The NFT space has become all about digital art and collectibles. Each featured headline is about some amazingly overrated photoshop collage or GIF, and the zeal surrounding NFTs has become a full-blown trend. New artists, as well as established ones, musicians, and animators are making use of the best NFT and flooding the media and telegram groups with their work promotions. There seem to be enough collectors who are willing to invest in the hype. Everybody wants to get in, but when the hype will fade away, what will be left?
Well, any certified NFT Expert will agree that an NFT can address far beyond than a piece of art. We are now discovering the token standard being utilized for music rights, admittance to websites, or as a ‘Tokenization’ of real-world resources. This article will look at how NFTs are included in the DeFi space and which roles they play in the world of Decentralized finance projects.
Introduction of NFTs into DeFi space
Design patterns in the Decentralized Finance/Defi space are mixing into the Non-fungible tokens/NFT marketplaces in recent times. Much like other DeFi projects before it, Rarible, a creator-centric NFT marketplace, decided to enroll a governance token called “RARI” and put up the steps to ensure that the platform is being regulated by a Decentralized Autonomous Organization (DAO). The token holders of RARI that include collectors and creators, are liable to vote for platform upgrades and actively participate in moderation and curation in the marketplace. RARI also introduced an NFT index — a portfolio created for NFTs to facilitate collectors who wish to invest in the NFT market but are uncertain of what artwork to choose from.

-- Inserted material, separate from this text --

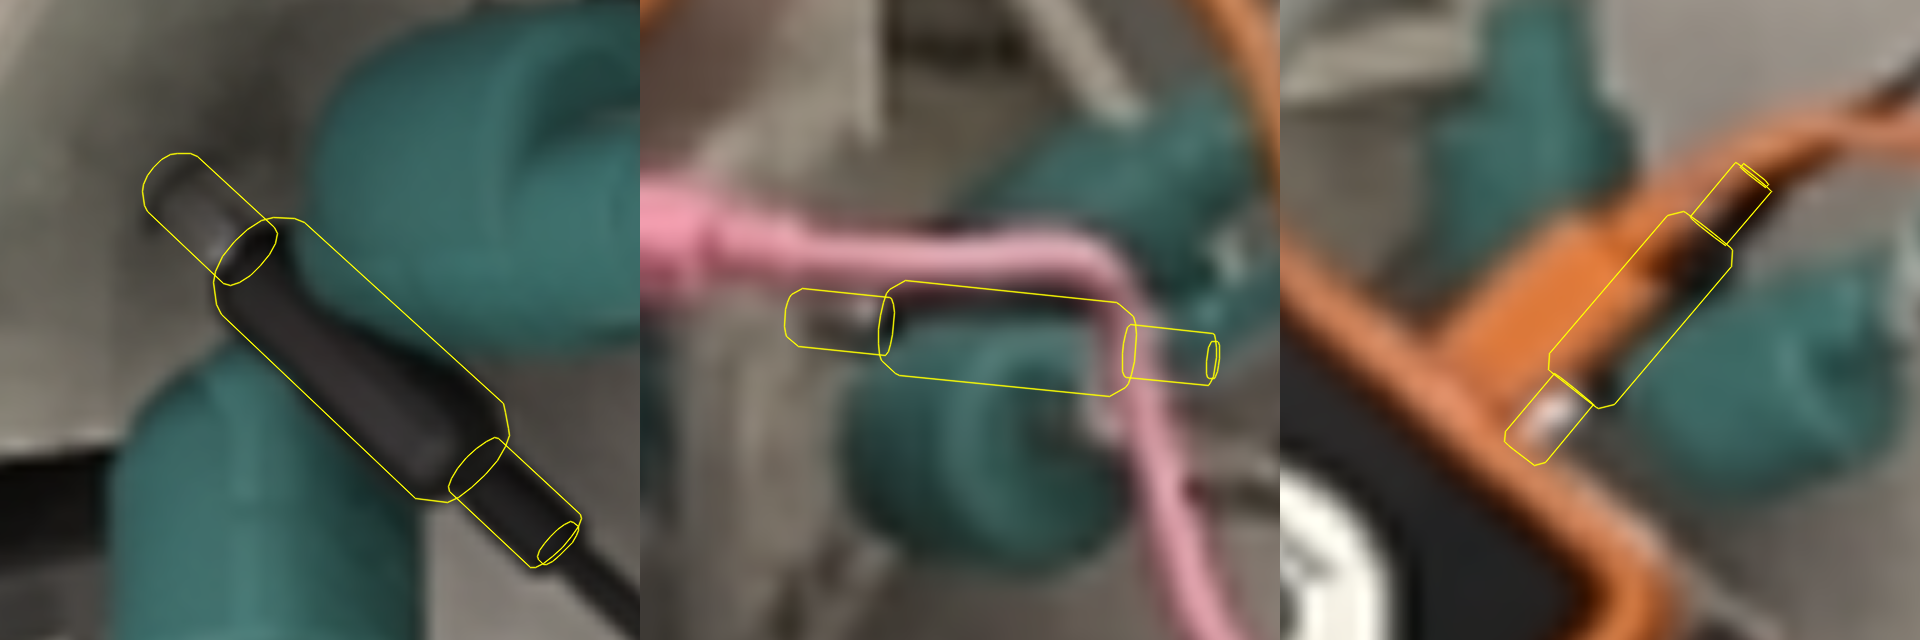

Since NFTs (non-fungible tokens) depict the financialization of digital products and services, NFT setups and marketplaces have come to be an undeniable thriving sector of DeFi. Like Ethereum has employed ERC-20s to embody digital assets, NFTs can be comprehended as provable ownership rights for digital art. Due to the closing of art galleries worldwide because of COVID-19 and other cultural occurrences in the online world, Ethereum established a growing place for creators to share their art and interact successfully with an interested community of collectors. Due to this quality of NFTs, they play important roles in DeFi.
Roles of NFTs in DeFi:
Solving issue of collateralization
In the art market, an issue regarding the liquidity of the market is a real bug. Everything is subjective here.
Suppose a painting is worth $1million, yet it doesn’t remain very worthy unless somebody is willing to pay for it. In this situation, DeFi and NFTs do combined work to solve this issue. The workings may involve looking for ways to use NFT collectibles and art as collateral against DeFi lending. As traditional arts have been used as collateral in the real world since the beginning, moving it to the crypto world and NFT art, appears to be a logical step forward.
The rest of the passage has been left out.